4. a kind of bistable state piezoelectric vibration energy collector array apparatus according to claim 1, which is characterized in that described The material of metallized metal pedestal is aluminium alloy, and size is 300 × 100 × 10mm³。

5. a kind of bistable state piezoelectric vibration energy collector array apparatus according to claim 1, which is characterized in that described The material of metal substrate is aluminium alloy, and size is 80 × 15 × 0.1mm³。

6. a kind of bistable state piezoelectric vibration energy collector array apparatus according to claim 1, which is characterized in that described The material of metallic gauge block is beryllium-bronze, and size is 15 × 10 × 5mm³。

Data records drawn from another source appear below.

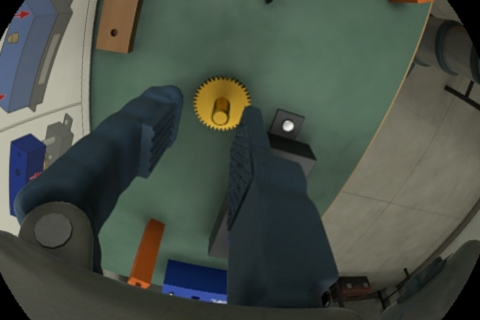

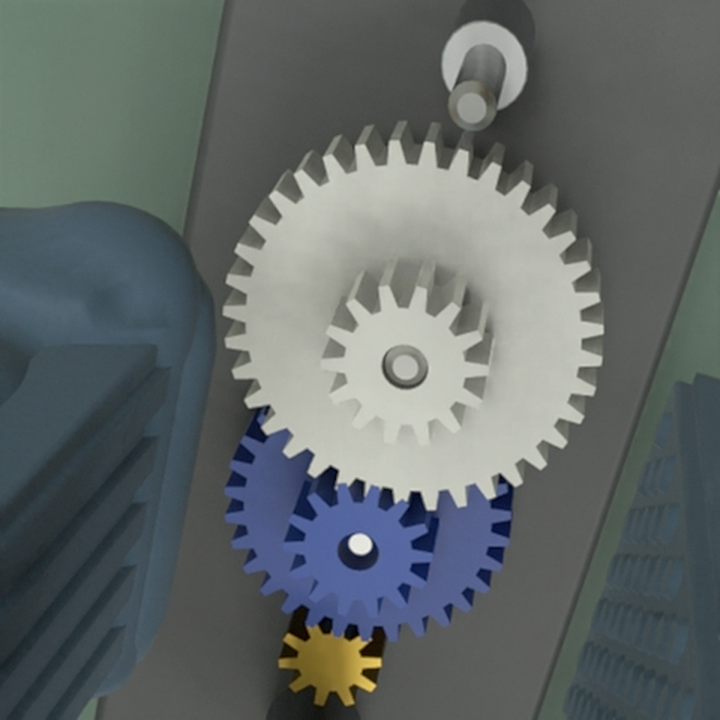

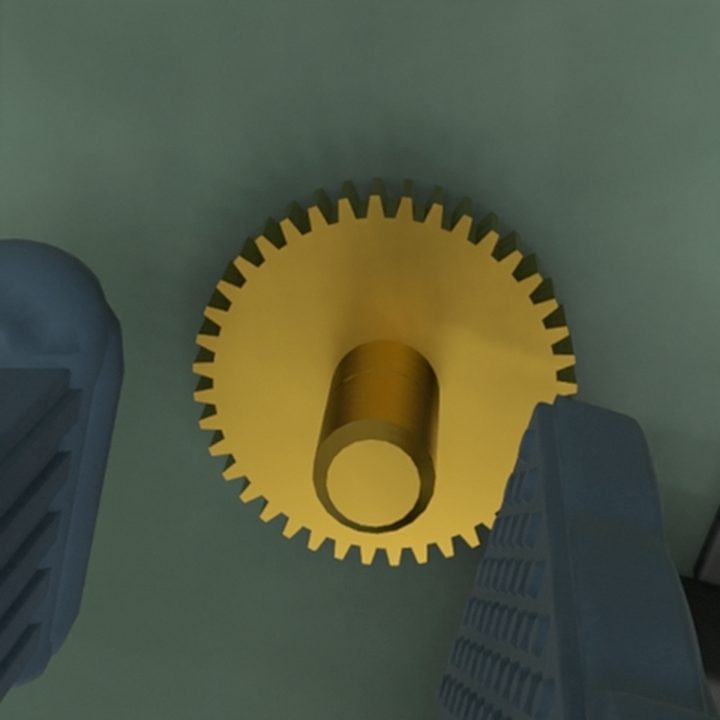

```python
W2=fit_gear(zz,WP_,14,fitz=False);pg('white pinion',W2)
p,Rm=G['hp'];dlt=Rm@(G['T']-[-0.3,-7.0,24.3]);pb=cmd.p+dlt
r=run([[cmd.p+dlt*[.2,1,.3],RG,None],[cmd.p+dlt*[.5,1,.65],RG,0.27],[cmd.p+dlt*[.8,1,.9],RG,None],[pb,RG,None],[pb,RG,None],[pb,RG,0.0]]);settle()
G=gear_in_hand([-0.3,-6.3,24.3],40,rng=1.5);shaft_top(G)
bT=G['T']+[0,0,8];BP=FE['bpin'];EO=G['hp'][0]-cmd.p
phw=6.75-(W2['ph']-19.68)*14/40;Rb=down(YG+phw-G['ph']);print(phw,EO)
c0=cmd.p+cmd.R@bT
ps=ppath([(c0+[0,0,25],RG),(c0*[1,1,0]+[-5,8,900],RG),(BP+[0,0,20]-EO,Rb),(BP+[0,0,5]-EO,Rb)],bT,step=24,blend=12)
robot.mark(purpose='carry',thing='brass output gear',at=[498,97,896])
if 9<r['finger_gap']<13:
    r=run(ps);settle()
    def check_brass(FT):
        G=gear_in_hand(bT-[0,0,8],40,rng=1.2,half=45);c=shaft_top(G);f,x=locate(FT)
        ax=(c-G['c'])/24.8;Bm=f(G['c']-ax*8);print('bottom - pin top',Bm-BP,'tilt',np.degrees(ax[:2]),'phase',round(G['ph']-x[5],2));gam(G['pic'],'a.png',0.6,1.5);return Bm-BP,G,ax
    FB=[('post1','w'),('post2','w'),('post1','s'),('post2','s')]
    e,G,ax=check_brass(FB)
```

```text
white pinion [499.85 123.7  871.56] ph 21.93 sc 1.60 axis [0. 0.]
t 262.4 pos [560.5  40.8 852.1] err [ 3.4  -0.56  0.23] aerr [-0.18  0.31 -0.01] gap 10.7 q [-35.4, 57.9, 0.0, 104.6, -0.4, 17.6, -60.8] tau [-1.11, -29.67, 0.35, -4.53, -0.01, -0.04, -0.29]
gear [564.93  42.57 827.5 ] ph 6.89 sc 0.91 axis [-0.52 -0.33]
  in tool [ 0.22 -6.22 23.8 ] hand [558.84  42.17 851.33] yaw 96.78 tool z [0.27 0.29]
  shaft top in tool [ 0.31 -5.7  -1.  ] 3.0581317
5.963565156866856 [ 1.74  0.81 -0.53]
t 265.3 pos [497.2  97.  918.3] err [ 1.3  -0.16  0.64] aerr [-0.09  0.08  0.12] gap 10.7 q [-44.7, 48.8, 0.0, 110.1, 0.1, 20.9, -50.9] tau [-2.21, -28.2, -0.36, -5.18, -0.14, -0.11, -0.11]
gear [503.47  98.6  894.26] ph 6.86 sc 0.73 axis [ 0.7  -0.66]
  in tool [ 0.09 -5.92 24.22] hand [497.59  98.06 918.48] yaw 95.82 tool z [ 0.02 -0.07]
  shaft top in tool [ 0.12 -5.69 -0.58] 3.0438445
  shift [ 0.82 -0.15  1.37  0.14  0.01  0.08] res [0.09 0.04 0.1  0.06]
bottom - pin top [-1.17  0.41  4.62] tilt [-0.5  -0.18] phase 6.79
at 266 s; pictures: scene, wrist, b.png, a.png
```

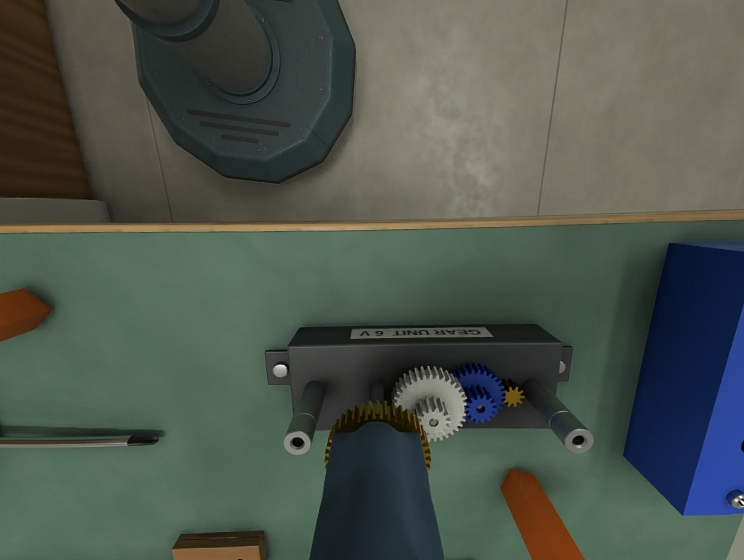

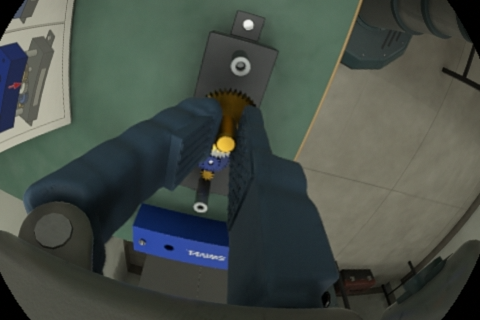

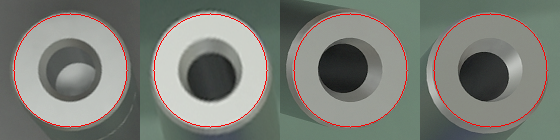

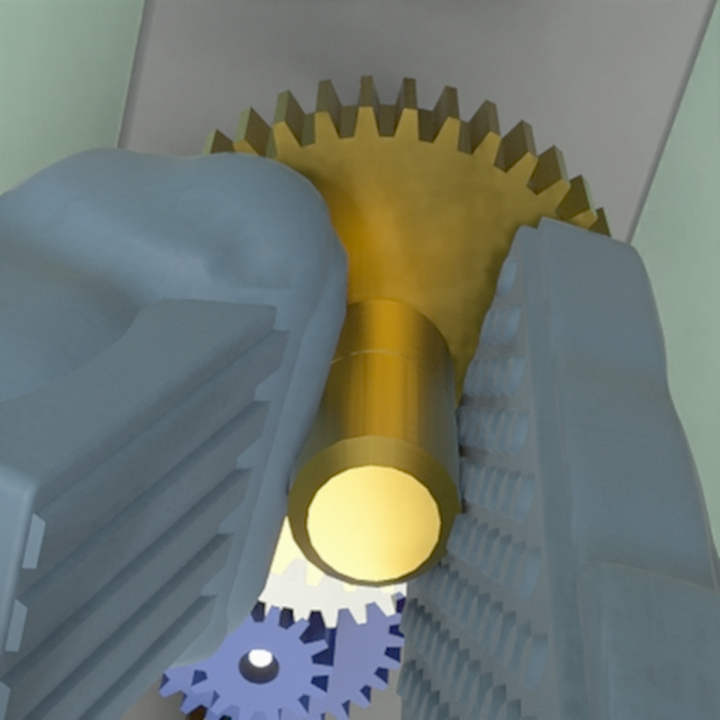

7. a kind of bistable state piezoelectric vibration energy collector array apparatus according to claim 1, which is characterized in that be located at The size of the piezoelectric ceramics of the metal substrate upper surface and the piezoelectric ceramics positioned at the metal substrate lower surface Identical, polarization direction is on the contrary, the piezoelectric ceramics is bonded in the upper and lower surface of the metal substrate by epoxy glue.

8. a kind of bistable state piezoelectric vibration energy collector array apparatus according to claim 1, which is characterized in that described Piezoelectric energy collector specifically includes 5, and spaced set.